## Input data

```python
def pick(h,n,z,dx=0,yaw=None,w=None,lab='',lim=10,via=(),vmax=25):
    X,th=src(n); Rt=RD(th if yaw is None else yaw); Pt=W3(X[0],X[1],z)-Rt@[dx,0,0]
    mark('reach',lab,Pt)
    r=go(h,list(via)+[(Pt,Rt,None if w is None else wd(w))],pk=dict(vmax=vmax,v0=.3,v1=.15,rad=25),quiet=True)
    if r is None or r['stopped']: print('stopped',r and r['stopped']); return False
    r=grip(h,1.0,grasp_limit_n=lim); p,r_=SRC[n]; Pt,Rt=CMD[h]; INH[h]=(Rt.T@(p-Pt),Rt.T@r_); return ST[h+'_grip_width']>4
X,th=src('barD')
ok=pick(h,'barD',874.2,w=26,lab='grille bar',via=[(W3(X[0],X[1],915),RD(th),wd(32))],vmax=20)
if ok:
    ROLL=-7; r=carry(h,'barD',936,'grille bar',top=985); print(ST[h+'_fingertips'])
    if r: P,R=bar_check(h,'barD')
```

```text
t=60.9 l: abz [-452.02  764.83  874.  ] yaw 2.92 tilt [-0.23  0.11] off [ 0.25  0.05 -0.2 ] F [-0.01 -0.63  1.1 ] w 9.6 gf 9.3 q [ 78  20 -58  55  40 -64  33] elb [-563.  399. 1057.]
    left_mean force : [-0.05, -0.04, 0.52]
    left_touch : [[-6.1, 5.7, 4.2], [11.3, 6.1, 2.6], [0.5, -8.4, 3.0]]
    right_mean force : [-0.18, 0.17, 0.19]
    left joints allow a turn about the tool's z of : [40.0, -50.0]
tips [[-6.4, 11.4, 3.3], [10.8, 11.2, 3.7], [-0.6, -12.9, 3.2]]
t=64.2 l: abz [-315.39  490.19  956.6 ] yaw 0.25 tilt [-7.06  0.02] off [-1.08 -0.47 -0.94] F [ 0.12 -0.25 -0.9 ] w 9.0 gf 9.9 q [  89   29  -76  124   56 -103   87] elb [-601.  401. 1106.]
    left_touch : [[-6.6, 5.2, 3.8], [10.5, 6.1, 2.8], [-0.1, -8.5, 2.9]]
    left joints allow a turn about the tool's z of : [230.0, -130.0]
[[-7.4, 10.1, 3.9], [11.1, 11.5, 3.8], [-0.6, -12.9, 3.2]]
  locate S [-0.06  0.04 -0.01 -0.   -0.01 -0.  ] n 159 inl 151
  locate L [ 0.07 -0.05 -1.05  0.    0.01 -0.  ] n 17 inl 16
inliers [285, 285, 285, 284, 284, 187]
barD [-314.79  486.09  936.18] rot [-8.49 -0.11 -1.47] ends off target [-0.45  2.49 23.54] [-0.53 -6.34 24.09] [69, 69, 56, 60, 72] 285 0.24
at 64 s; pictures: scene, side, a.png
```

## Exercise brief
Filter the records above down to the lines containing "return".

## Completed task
    if r is None or r['stopped']: print('stopped',r and r['stopped']); return False
    r=grip(h,1.0,grasp_limit_n=lim); p,r_=SRC[n]; Pt,Rt=CMD[h]; INH[h]=(Rt.T@(p-Pt),Rt.T@r_); return ST[h+'_grip_width']>4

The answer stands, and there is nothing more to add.